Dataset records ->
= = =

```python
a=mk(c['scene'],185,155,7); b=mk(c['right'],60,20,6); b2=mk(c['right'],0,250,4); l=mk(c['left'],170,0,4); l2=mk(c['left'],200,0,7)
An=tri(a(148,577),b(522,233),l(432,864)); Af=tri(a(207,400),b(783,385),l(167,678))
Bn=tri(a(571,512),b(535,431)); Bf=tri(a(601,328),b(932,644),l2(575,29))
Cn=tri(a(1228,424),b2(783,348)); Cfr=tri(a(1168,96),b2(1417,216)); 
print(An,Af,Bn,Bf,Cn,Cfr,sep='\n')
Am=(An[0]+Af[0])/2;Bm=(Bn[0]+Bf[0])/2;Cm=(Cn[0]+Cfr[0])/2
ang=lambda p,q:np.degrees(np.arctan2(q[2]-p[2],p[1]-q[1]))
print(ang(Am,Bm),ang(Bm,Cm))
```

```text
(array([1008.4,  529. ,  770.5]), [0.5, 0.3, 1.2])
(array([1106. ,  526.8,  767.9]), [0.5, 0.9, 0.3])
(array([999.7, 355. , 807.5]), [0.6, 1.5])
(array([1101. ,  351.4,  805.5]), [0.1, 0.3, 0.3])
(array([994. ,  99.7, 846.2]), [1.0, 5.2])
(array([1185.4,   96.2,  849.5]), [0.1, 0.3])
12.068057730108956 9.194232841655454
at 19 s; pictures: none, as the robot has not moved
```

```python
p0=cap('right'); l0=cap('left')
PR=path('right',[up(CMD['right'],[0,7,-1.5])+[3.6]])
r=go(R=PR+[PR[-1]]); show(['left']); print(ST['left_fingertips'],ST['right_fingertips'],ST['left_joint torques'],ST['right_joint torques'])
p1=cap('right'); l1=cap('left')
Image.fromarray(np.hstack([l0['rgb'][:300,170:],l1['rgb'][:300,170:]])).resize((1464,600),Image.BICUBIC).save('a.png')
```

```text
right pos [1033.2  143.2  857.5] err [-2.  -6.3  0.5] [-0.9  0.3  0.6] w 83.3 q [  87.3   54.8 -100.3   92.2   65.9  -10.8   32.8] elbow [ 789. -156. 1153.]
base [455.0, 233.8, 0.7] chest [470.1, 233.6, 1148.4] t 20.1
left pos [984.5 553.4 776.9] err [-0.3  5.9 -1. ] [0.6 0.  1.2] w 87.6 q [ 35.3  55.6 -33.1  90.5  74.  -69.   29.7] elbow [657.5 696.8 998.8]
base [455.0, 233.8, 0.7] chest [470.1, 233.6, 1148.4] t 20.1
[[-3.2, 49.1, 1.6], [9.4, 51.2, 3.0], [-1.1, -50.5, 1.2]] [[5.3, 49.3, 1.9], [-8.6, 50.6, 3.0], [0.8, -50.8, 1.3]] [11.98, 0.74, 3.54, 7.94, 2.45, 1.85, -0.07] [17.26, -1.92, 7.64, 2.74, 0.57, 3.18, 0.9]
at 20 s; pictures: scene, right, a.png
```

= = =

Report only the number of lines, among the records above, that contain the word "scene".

2